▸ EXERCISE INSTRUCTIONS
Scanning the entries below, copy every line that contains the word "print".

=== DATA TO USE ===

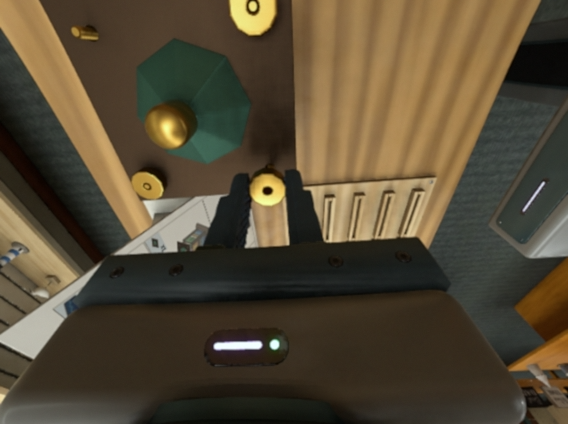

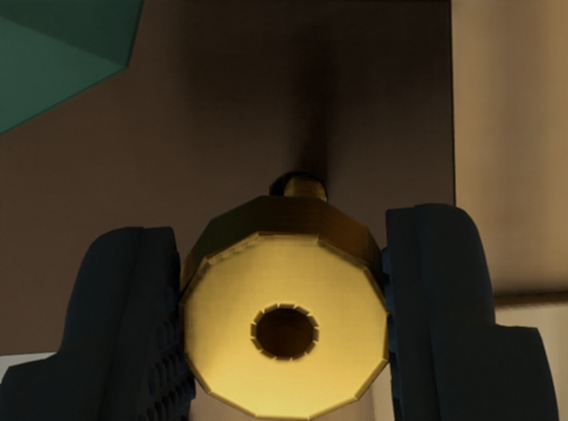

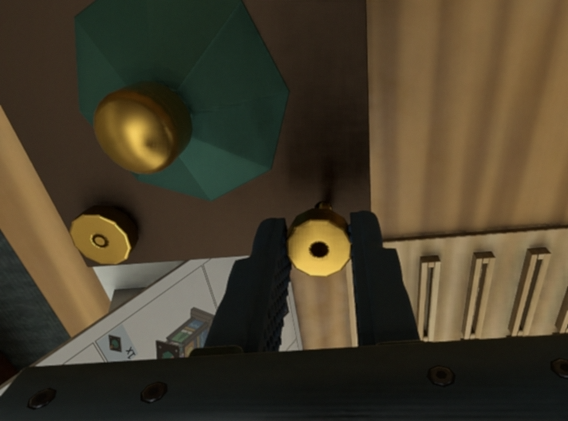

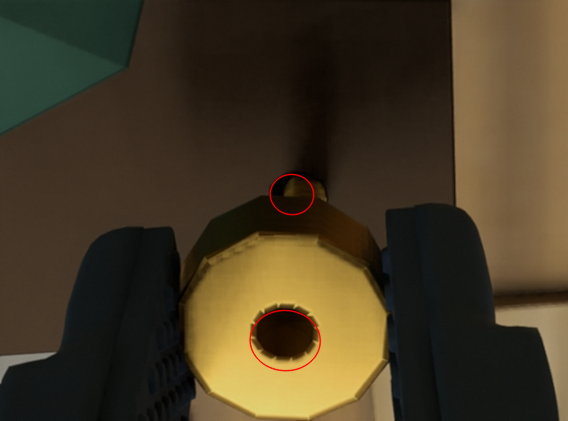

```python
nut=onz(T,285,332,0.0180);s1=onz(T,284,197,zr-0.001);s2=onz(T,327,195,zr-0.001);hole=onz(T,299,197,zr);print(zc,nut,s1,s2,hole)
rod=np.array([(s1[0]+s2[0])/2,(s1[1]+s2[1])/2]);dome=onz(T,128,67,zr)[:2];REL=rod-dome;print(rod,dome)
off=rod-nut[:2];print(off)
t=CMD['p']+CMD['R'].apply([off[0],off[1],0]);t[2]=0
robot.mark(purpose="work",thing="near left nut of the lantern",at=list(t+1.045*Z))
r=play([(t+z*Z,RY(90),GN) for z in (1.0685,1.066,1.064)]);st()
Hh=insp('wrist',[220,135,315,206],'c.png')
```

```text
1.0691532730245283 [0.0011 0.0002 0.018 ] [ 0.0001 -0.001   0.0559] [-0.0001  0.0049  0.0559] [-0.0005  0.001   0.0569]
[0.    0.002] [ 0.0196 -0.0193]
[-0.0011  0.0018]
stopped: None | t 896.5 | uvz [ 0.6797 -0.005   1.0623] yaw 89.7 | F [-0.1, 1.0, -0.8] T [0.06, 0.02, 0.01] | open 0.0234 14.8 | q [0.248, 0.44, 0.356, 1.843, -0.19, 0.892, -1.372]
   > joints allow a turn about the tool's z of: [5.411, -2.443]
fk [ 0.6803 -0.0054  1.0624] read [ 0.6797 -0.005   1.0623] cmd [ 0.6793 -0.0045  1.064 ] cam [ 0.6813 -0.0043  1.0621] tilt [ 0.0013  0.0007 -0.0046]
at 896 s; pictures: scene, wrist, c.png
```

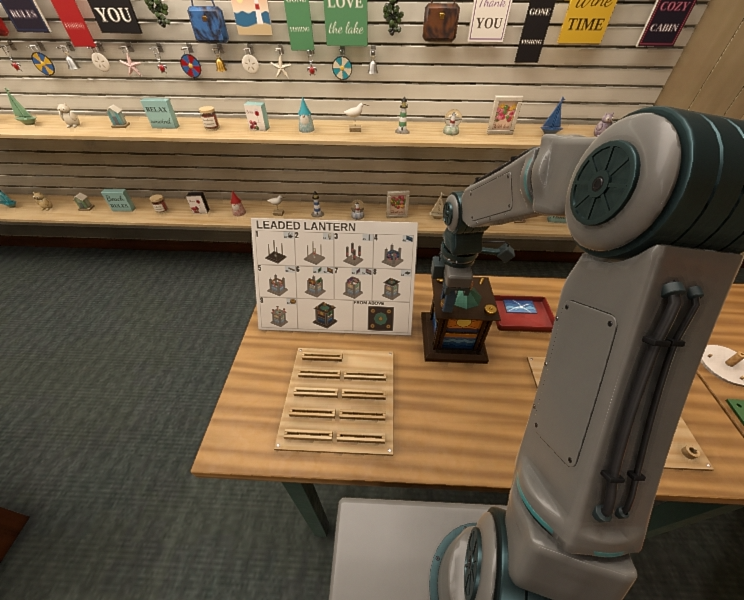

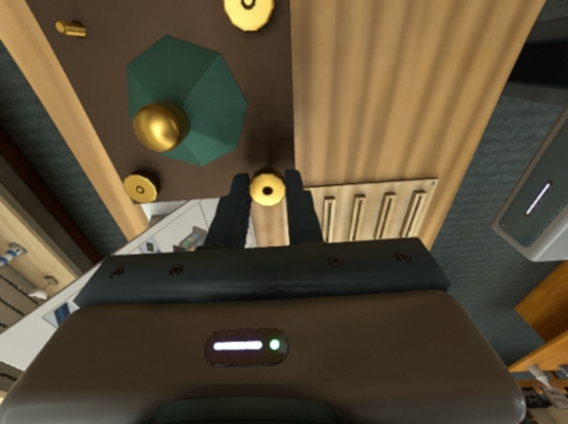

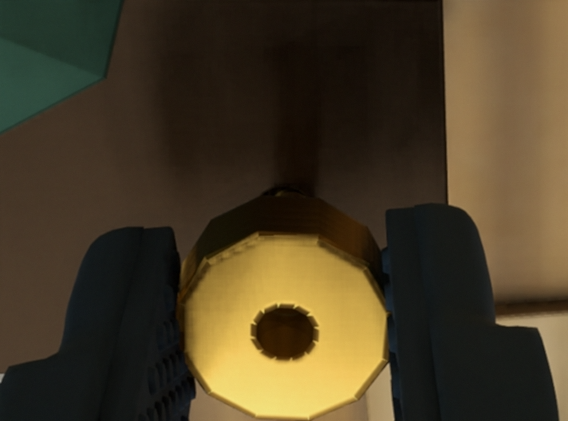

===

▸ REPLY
nut=onz(T,285,332,0.0180);s1=onz(T,284,197,zr-0.001);s2=onz(T,327,195,zr-0.001);hole=onz(T,299,197,zr);print(zc,nut,s1,s2,hole)
rod=np.array([(s1[0]+s2[0])/2,(s1[1]+s2[1])/2]);dome=onz(T,128,67,zr)[:2];REL=rod-dome;print(rod,dome)
off=rod-nut[:2];print(off)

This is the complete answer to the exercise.